- Born: Sarah Fredericka Bentschner July 16, 1870 Charleston, South Carolina
- Died: February 28, 1926 (aged 55)
- Occupation: Social Organizer
- Spouse: Julius Marion Visanska ​ ​(m. 1895)​

= Sarah Visanska =

Sarah Visanska (July 16, 1870 – February 28, 1926) was an American clubwoman, president of the South Carolina Federation of Women's Clubs from 1910 to 1912.

==Early life and education==
Sarah Fredericka Bentschner was born in Charleston, South Carolina, in 1870, the daughter of David and Hannah Jacobi Bentschner. Her German-born father owned a men's clothing store. She graduated from Charleston Female Seminary in 1889.

==Club work==
Sarah Visanska was the founder and first president of the Charleston section of the National Council of Jewish Women. She spent six years as president of the Charleston Civic Club and two years as president of the South Carolina Federation of Women's Clubs. From these and other posts in women-run organizations, she was active in advocating for women's suffrage in South Carolina and for issues such as early childhood education. She was also a member of the Ladies' Hebrew Benevolent Society, the Society for the Study and Prevention of Tuberculosis, the Charleston Female Seminary Alumnae Association, the Charleston Guild of Arts and Crafts, and the Roper Hospital Auxiliary. She was one of South Carolina's delegates to the National Meeting of the General Federation of Women's Clubs in St. Louis in 1904.

While she was president of the Kelly Kindergarten Association, the first free kindergarten in the American South opened in Charleston. She was also active in the establishment of the first public playground in South Carolina.

During World War I, she organized Charleston's Women's Division of the Red Cross and the Community Club for Enlisted Men and worked especially on wartime food conservation efforts.

==Personal life==
Sarah Bentschner married businessman Julius Marion Visanska in 1895. He bought a lot of land in 1919, and in 1920, they built a new house on East Battery Street in Charleston on land historically associated with Fort Mechanic.
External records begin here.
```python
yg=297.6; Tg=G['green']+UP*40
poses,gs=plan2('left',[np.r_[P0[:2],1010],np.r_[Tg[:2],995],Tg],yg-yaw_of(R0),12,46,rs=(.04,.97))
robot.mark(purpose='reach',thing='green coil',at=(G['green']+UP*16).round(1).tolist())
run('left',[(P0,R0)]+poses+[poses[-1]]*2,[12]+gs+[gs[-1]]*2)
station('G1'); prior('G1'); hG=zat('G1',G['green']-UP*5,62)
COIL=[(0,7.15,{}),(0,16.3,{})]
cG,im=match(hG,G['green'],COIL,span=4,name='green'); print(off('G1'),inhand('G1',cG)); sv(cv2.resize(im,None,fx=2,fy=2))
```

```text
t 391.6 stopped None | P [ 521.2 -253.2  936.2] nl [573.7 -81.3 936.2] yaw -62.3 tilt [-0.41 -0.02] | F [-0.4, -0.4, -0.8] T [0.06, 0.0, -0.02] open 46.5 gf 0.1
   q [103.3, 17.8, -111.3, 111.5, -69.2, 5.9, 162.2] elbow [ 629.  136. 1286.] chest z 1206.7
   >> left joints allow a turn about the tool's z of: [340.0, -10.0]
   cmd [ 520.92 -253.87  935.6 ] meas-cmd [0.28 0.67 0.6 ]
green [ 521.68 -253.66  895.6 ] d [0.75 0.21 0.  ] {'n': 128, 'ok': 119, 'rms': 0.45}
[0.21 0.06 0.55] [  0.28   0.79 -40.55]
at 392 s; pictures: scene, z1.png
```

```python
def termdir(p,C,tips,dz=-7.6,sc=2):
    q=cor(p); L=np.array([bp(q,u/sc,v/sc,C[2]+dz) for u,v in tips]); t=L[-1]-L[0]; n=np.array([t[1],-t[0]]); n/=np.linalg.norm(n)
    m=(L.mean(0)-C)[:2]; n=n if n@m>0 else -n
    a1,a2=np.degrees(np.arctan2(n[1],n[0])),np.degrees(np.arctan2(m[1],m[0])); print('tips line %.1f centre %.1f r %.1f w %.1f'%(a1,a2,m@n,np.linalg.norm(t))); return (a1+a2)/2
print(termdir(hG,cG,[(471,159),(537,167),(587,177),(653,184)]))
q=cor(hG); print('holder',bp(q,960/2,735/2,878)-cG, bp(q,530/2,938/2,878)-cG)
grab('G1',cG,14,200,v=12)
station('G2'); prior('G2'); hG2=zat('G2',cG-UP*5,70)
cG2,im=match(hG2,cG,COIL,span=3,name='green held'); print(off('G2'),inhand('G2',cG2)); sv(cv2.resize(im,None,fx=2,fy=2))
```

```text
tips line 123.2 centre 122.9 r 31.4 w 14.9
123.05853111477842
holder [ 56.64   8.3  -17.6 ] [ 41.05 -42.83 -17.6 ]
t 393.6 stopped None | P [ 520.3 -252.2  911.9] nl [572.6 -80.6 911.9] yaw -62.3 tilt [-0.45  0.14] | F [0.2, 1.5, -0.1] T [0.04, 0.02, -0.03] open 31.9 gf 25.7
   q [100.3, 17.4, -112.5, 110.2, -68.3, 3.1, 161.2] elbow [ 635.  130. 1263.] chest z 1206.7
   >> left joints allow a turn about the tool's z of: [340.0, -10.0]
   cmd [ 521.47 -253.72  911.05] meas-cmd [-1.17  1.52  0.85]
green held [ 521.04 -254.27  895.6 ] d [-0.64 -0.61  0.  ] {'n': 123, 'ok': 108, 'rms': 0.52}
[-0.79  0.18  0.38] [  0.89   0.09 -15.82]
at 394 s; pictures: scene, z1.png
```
She died in 1926, at age 55; her remains were interred at the Kahal Kadosh Beth Elohim Cemetery in Charleston, the oldest Jewish cemetery in the American South.

Visanska was posthumously elected to the Charleston Federation of Women's Clubs Hall of Fame. The 1920 Julius M. Visanska House is a historic yellow brick mansion on East Battery Street in Charleston.